CAUTION: Ensure to isolate the water injection when not in use. The continued injection of small amounts of water leads to aggressive corrosion. Design hardware for isolation and ensure procedures and practices are in place to isolate when not in use. In our experience, a double block (two gate valves) with bleed to depressure in between works well.
CAUTION: Shell side water washing can be done, but hard to wash dead zones may be present. Additional water volume and longer wash times are recommended to remove salts.
Water wash quality guidelines are well covered in API RP 932B and include limits on Oxygen, pH, Total Hardness, Dissolved Iron, Chlorides, H2S, NH3, Free Cyanide, and Total Suspended Solids with a description on the importance of each. Some of these factors increase the corrosivity, some increase fouling. Methods for water quality monitoring are important for your unit.
RICHARD TODD (Norton Engineering)
1a. Water wash rates are set by a variety of conditions, including at least 25% liquid water at the injection site, calculated by using the process conditions at the injection location.
1b. Intermittent injection should continue until the NH4Cl or NH4HS is shown to be removed by water testing for contaminants. It should not be set by pressure drop reduction as that can happen rapidly, while there are still salts to be removed.
1c. Intermittent wash water frequency should be set by delta pressure measurements, rather than on a time basis.
1d. If washes are required more than a few times a week, switching to continuous water wash should be considered.
2a. Water quality should be of stripped sour water or bfw/condensate composition, low oxygen, < 50 ppb, dissolved Fe, < 1ppm, and pH range of 7 to 9, TSS < 1, Cyanide <1 ppm. Recirculation should be determined by NH4HS, NH4Cl concentrations, and metallurgy. i.e., carbon steel requiring lower concentrations, along with % liquid water at the injection location.
JEFFREY ZURLO (Suez Water Technologies & Solutions)
Ammonia and halides in the reactor effluent will form corrosive salts as the it is cooled downstream of the reactors. Unless dissolved or dispersed, these salts can lay down in downstream equipment and result in fouling and under salt deposit corrosion, impairing production and reliability. Water washing the reactor effluent stream is an effective way to keep salts from fouling and corroding downstream equipment. Best practice is to provide the water wash continuously to ensure consistent washing of the piping/exchangers and prevent cyclical buildup of salts that can foul and corrode in between wash cycles.

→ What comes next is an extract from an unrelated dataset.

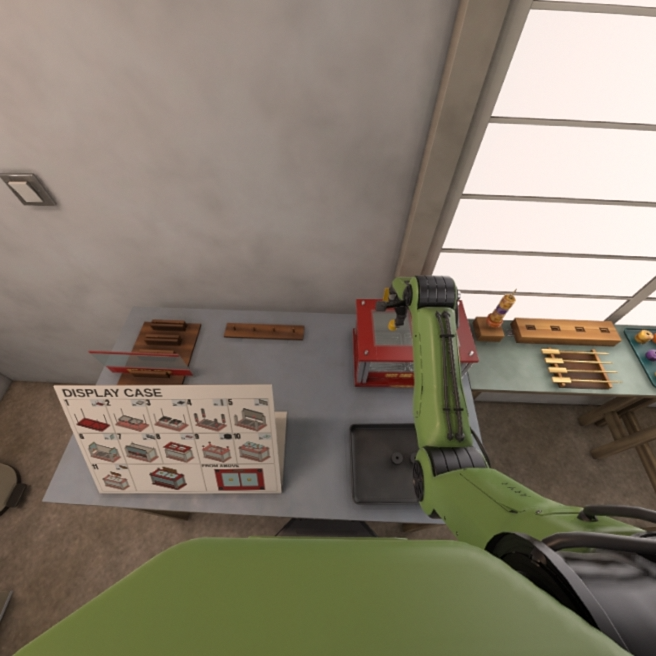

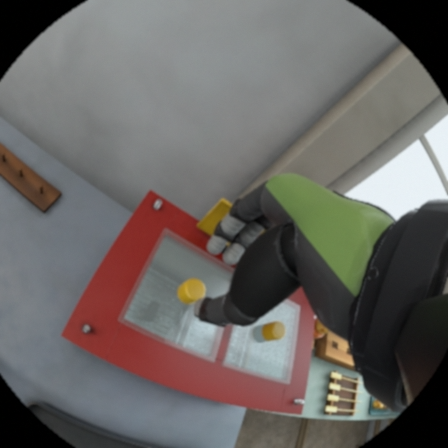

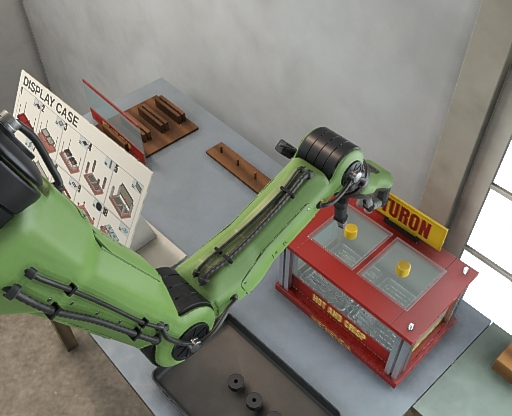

That said, water washing on a periodic basis can be effective, assuming the system is well designed, and the frequency is often enough to prevent equipment fouling and corrosion. The exact requirements for how frequently and how long to wash should be established on an individual basis as each system may react differently. The primary disadvantage of periodic water washing is creation of wet salts in the system, which generally increase corrosion rates as compared to dry salts or no salts.

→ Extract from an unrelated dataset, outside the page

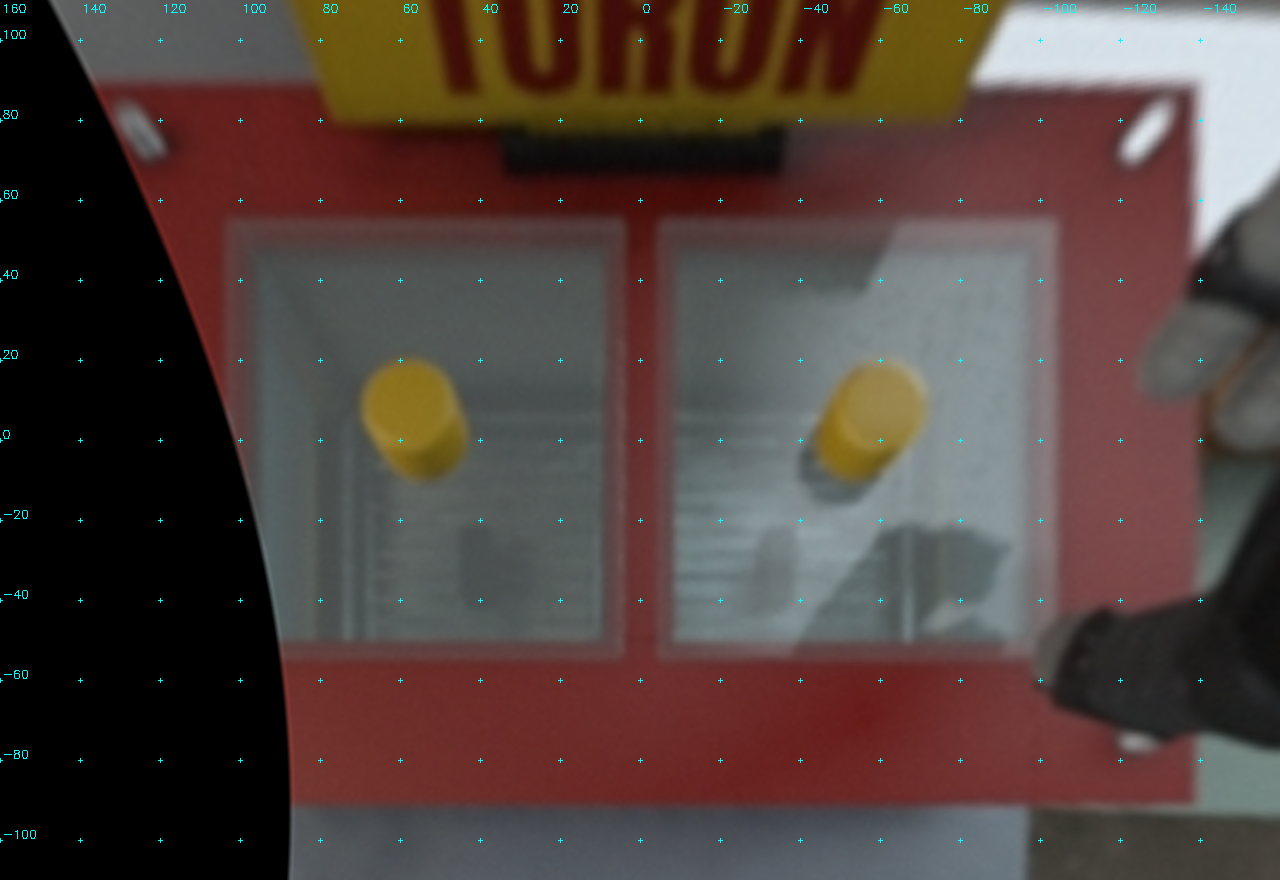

Injection location should be upstream of salt formation temperature in the system and varies based on unit operating conditions and salt formation temperatures for the individual system.
One of the main considerations is to provide enough wash water such that there is enough liquid water present downstream of the water injection to dissolve and wash away the salts. Thermal and ionic modeling of the reactor effluent system can produce the required water volume and salt point temperature of the system to determine proper injection location and required water volumes.
Ideally, steam condensate or other source of water free of suspended solids, dissolved solids, and oxygen should be used. Poor quality wash water can result in adding to the solids deposition of the system, rather than cleaning the system of fouling materials.